Entrou em vigor nesta segunda-feira (16) o Pix automático, ferramenta criada pelo Banco Central que permite a realização de pagamentos recorrentes de forma automática, semelhante ao antigo débito automático. A novidade já estava disponível para clientes do Banco do Brasil desde maio, mas passa a ser ofertada pelas demais instituições financeiras a partir de agora.
Com o Pix automático, empresas e prestadores de serviço, como microempreendedores individuais (MEI), podem enviar uma solicitação de cobrança ao cliente, que autoriza uma única vez e passa a ter o valor debitado automaticamente da conta na data definida. A cobrança pode ocorrer todos os dias da semana, inclusive feriados.

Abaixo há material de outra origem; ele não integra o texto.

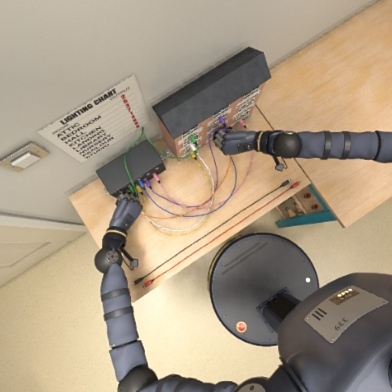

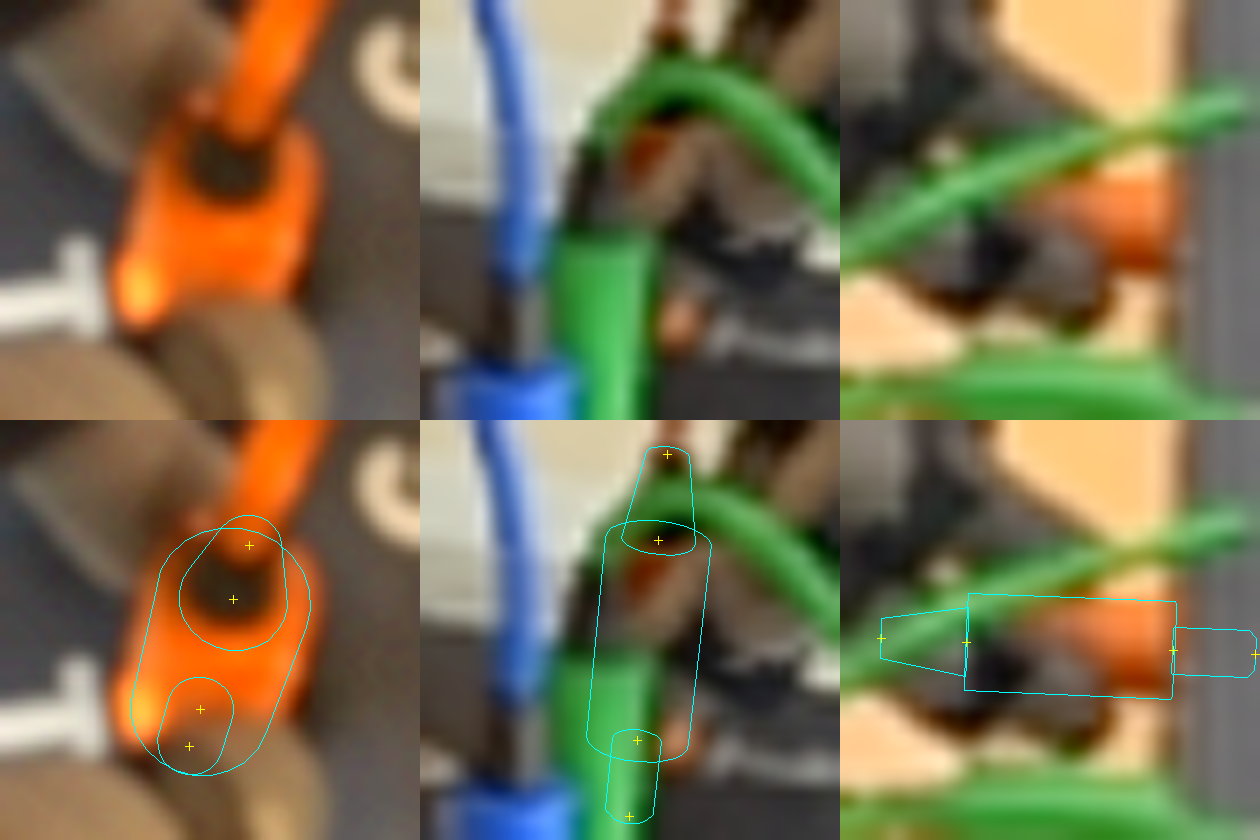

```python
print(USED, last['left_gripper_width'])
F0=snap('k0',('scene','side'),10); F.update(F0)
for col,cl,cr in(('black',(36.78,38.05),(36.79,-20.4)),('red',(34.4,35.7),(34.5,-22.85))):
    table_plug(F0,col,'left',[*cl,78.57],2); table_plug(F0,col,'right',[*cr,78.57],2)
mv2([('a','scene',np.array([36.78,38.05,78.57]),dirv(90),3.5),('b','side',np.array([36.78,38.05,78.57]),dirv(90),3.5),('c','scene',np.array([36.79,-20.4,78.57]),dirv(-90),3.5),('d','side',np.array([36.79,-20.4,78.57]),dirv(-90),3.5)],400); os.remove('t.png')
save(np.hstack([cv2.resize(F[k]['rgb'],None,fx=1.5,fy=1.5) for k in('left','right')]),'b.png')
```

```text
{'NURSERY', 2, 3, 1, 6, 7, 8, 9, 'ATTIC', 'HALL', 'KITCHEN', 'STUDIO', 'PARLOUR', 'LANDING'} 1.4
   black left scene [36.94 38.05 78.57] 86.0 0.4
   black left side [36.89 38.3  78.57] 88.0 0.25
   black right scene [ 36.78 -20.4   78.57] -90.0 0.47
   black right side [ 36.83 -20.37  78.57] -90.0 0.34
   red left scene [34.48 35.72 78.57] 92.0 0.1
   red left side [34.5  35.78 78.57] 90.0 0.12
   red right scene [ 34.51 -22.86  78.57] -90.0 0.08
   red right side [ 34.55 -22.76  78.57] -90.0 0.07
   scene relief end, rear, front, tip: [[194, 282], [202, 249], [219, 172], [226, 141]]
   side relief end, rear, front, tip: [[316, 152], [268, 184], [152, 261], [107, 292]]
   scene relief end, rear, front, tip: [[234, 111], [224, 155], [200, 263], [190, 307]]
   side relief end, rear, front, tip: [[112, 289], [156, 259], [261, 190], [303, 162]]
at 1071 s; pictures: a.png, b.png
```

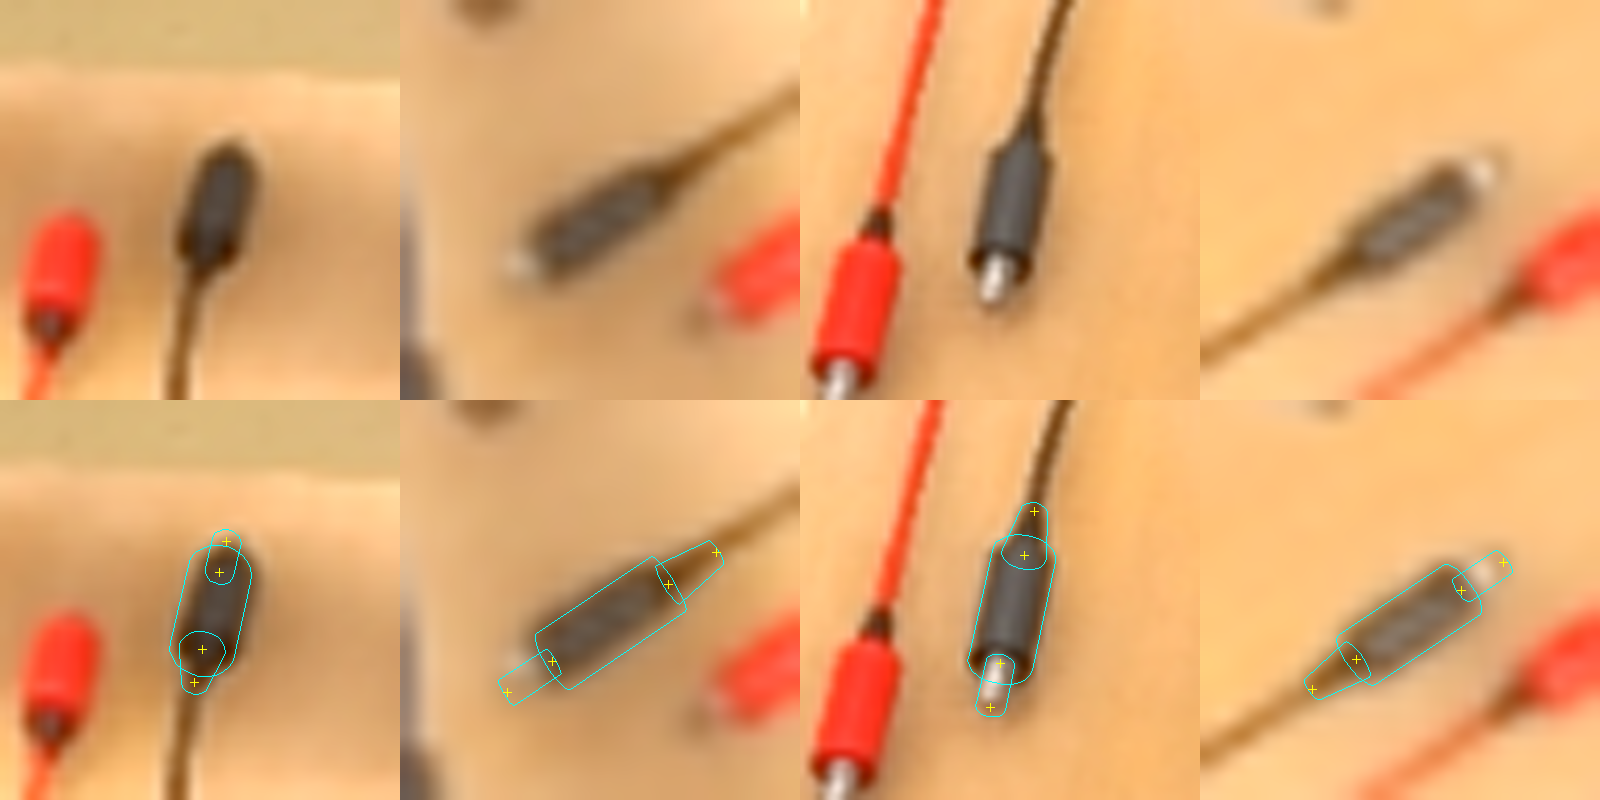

Segundo o Banco Central, a tecnologia foi pensada para facilitar a vida dos consumidores e, principalmente, dos empreendedores. O modelo atual de débito automático exige convênios individuais com cada banco, o que limita o serviço a grandes empresas. Com o Pix automático, qualquer empresa em atividade há pelo menos seis meses poderá aderir, mediante solicitação ao banco onde tem conta.
O processo é simples e seguro:
A empresa envia o pedido de autorização de cobrança via Pix automático.
O cliente acessa o aplicativo do banco, confere os termos e autoriza a operação.
É possível ajustar o valor, periodicidade e definir um limite máximo por cobrança.
A partir da data combinada, os débitos ocorrem automaticamente.
O cliente pode cancelar ou modificar a autorização a qualquer momento.
A ferramenta será válida apenas para pessoas físicas como pagadoras e empresas como recebedoras. Para transferências entre pessoas físicas — como mesadas ou salários de funcionários domésticos — continua valendo o Pix agendado recorrente, já obrigatório desde outubro de 2024.
O que pode ser pago com o Pix automático?
Contas de luz, água e telefone
Mensalidades escolares, academias e cursos
Assinaturas digitais (streaming, jornais, música)
Clubes de assinatura e serviços periódicos
Com o novo modelo, também surgem alertas sobre segurança. O principal risco está em falsas empresas que tentam aplicar golpes com pedidos de autorização fraudulentos. Para reduzir esse risco, o Banco Central estabeleceu uma série de critérios para que empresas possam operar com o Pix automático:
Ter mais de seis meses de atividade;
Ter CNPJ e sócios regulares;
Estar com a atividade econômica compatível com o serviço oferecido;
Ter histórico de relacionamento com o banco e padrão de transações verificável.